Not to mix a metaphor, but drawing a gun against an attacker is a double-edged sword. On one hand, aiming a firearm at a bad guy (or guys) has been known to have a decidedly demoralizing effect (on the perp). Firing bullets into a person posing an imminent, credible and lethal threat increases that effect, dramatically. On the other hand, guns tend to piss off the bad guy. For some reason, they don’t want to get shot. So, like you, they focus their aggression on the guy with the gun. You. And guess what? First responders with a badge have a similar response. There’s no getting around it: armed civilians are bullet magnets. So the last thing you want . . .
is to be left holding the baby, while holding a gun, in a gunfight.
I know; you don’t know what you’re going to do in a gunfight. Unlike Mssrs. Nugent and Beck, I realize that all violent incidents have their own pace, nature, geography, dangers and opportunities. You can no more predict the exact progress of a violent attack than you can its eventual outcome.

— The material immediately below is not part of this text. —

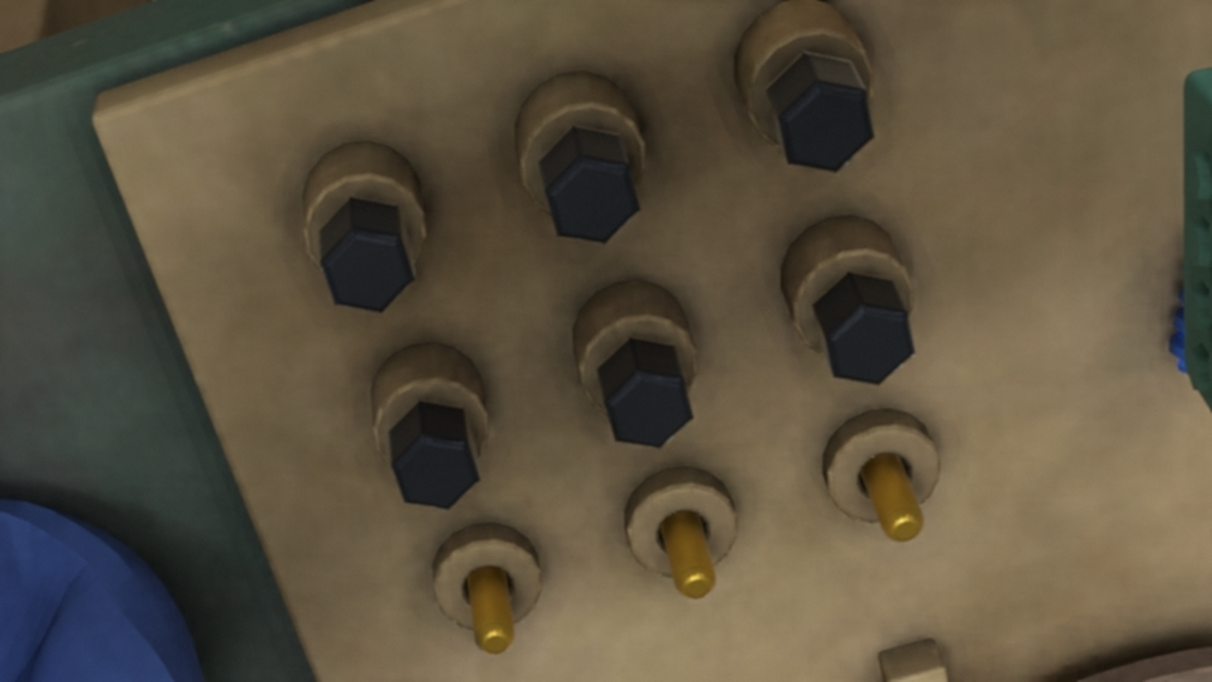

If holding a baby while shooting at a bad guy—with either aimed or suppressive fire—is what needs doing, do it. Perhaps there’s no one else to schlep the sprog and a ballistic offense is the best maybe even only defense. Who knows?

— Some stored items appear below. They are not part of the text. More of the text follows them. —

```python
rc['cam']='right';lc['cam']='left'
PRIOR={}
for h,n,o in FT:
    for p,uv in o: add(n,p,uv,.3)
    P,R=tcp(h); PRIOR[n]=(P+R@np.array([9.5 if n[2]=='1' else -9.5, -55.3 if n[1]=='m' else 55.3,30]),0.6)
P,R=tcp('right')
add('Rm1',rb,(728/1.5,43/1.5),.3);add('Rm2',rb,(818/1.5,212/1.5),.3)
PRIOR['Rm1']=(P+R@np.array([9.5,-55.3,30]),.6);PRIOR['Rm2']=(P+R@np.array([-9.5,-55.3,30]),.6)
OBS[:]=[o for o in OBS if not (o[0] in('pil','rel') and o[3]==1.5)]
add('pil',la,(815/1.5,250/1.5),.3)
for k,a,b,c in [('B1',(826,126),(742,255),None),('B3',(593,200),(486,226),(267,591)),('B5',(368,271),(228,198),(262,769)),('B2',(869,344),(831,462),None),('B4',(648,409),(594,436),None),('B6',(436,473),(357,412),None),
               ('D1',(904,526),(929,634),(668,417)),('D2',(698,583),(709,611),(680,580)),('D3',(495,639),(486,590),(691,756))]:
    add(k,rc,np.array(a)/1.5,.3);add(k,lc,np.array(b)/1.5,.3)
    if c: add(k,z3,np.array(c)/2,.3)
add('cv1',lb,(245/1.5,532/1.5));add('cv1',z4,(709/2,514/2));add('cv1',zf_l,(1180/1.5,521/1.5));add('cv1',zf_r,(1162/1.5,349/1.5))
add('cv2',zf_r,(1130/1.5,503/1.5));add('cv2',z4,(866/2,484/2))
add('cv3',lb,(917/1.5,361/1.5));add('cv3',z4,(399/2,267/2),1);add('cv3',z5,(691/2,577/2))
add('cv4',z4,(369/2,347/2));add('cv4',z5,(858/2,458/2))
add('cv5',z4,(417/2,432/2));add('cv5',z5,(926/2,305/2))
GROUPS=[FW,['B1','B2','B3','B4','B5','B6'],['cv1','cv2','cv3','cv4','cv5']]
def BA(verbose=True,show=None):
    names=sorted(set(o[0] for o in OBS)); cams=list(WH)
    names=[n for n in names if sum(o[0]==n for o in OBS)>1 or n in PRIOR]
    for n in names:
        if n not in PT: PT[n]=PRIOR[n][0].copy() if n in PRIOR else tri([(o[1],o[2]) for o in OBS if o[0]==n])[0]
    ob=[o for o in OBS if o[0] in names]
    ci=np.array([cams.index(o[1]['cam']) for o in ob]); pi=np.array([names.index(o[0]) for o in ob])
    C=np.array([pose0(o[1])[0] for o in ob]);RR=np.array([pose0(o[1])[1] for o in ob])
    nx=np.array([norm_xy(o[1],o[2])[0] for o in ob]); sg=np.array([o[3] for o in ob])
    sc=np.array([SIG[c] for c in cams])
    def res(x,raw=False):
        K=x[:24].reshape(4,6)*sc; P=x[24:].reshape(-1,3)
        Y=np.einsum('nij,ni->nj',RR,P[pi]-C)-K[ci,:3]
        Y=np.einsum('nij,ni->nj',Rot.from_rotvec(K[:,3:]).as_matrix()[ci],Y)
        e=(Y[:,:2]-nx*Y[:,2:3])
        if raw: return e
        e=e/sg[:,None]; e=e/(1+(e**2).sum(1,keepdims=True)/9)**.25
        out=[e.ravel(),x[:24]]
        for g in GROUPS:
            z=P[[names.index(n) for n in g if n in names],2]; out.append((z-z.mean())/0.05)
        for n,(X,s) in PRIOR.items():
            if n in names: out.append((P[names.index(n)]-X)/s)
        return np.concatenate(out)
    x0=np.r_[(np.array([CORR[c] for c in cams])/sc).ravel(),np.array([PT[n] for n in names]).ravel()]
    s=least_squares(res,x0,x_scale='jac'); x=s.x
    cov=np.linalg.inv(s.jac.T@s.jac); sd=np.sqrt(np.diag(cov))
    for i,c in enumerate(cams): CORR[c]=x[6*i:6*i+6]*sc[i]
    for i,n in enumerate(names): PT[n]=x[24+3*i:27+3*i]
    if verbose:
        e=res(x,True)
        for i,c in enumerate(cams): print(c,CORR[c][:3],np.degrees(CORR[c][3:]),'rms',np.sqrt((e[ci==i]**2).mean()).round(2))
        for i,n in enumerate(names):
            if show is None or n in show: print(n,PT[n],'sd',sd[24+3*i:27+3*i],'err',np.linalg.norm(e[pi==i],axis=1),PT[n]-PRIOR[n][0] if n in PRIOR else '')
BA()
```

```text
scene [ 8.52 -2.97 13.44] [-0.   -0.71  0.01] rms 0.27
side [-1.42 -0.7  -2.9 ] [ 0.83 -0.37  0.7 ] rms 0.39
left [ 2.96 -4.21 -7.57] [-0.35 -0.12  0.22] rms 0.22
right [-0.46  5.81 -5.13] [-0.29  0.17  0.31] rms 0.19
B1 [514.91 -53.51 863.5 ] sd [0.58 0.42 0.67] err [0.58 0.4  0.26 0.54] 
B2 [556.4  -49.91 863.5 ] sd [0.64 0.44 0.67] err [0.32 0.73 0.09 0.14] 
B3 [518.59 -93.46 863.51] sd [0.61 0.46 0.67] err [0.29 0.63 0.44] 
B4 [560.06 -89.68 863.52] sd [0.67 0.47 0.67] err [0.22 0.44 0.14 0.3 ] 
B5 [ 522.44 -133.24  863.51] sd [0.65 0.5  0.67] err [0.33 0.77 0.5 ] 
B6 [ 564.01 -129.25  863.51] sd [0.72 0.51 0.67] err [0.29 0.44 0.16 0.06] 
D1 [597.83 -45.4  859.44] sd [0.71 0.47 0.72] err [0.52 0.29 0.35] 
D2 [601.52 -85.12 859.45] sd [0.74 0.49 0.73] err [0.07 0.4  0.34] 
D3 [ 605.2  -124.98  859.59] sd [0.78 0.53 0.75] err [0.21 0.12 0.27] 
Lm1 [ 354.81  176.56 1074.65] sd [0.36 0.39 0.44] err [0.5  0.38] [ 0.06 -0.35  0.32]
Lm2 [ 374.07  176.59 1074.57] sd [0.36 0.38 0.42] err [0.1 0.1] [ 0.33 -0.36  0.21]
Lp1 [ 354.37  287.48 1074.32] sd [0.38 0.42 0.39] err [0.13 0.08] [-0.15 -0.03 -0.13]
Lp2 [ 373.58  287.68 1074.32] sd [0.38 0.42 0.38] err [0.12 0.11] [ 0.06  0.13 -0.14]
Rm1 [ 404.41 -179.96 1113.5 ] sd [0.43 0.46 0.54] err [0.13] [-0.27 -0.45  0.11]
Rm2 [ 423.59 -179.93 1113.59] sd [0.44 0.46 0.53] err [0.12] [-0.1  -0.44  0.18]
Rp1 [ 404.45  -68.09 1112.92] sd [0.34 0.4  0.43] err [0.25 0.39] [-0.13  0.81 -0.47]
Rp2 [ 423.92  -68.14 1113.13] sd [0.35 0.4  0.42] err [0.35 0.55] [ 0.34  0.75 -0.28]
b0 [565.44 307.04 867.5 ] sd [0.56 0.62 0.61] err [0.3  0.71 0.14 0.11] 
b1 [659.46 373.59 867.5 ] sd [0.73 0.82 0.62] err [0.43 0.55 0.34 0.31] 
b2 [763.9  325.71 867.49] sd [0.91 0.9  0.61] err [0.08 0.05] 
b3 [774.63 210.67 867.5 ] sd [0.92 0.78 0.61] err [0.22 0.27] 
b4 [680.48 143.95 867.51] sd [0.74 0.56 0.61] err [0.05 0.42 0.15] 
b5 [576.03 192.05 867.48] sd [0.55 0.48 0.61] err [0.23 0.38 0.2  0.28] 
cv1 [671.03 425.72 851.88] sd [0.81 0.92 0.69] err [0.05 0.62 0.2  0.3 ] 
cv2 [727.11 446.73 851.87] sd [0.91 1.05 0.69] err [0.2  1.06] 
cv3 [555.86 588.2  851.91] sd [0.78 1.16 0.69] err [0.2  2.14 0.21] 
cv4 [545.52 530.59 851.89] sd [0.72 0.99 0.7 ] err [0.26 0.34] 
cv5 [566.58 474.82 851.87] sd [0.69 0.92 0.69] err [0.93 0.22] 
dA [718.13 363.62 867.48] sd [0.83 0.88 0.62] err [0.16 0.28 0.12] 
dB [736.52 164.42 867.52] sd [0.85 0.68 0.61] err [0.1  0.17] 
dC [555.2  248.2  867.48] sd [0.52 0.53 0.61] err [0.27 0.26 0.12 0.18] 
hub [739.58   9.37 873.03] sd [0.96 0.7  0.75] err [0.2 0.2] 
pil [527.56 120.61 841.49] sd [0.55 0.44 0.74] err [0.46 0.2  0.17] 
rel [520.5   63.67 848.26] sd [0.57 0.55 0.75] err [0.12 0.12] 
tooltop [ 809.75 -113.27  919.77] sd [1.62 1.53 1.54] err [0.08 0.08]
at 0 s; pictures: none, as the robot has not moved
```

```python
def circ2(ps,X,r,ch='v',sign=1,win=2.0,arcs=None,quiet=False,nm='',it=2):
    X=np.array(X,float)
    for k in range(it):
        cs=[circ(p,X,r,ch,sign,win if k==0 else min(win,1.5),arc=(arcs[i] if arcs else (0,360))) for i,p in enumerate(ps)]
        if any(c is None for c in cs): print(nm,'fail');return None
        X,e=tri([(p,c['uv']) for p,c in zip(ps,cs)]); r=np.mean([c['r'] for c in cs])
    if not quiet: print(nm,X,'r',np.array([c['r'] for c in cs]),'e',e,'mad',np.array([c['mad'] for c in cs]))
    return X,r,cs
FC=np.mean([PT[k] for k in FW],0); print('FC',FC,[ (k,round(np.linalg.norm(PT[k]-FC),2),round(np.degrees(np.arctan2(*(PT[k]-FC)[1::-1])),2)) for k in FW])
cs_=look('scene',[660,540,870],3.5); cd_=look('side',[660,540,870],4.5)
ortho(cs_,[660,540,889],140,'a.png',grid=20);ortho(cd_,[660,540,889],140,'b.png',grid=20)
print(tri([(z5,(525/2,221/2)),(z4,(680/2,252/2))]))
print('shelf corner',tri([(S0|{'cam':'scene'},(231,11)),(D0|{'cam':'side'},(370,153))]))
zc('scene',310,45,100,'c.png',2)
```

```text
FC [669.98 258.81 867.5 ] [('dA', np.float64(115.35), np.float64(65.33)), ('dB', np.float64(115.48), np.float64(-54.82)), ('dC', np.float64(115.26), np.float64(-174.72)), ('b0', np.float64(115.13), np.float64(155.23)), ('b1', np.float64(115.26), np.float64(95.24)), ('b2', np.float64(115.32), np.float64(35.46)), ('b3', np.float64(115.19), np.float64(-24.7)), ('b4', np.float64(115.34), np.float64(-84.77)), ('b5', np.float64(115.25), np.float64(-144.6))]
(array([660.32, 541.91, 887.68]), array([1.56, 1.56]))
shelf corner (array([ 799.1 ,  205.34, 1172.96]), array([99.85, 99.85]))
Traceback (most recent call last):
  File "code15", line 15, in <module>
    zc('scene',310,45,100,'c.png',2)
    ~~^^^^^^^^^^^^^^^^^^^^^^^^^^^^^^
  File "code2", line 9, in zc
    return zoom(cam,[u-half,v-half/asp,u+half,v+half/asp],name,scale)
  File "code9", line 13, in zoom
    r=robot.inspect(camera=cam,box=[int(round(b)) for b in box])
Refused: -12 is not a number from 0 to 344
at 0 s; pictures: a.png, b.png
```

When it comes to a defensive gun use (DGU), you and yours either live or die. Second guessing your gunfighting or GTFO strategy is a luxury best savored alive.
That said, there are certain battle-tested general rules which are worth programming into your subconscious mind. Aim for center mass. Move for cover and/or concealment. Keep fighting. And, most importantly, GTFO. And GTFA (Get the F Away) from your family if you draw your gun.
Mr. Volk’s poster makes at least one excellent point: “if you take a bullet for your children who would safeguard them from then on?” Only that’s an excellent reason NOT to draw your gun, NOT to engage the bad guy/active shooter and NOT to try to be a hero. Remember? Bullet magnet.
[I’m a little confused how an innocent victim of a spree killer is a martyr. Wikipedia tells is that a martyr is “somebody who suffers persecution and death for refusing to renounce, or accept, a belief or cause, usually religious.” In fact, you could say that someone who engages in an unnecessary gunfight—who dies as a result—is a martyr. Nothing wrong with that. Just sayin’ . . .]
But if you DO draw your gun it is imperative that you GTFA from your loved ones, lest they become collateral damage. And the best way to make sure that happens is to warn them about the possibility.
I’ve said it to my eight-year-old straight out: “If I ever draw my gun move away from me as fast as you can.” I’ve taught her to go for cover or concealment and the difference between the two. And even before that, she learned the rabbi’s first law of communal situational awareness: “If I say ‘leave now’ we leave now.”
Don’t be fooled by wishful thinking promoted by armchair warriors and pistol-packing pundits. The best you can do: train yourself with some general principles to deal with violent encounters and hope they kick in as and when. But the most important of these is clear: the further away your family gets away from a gunfight, the faster they do so, the better.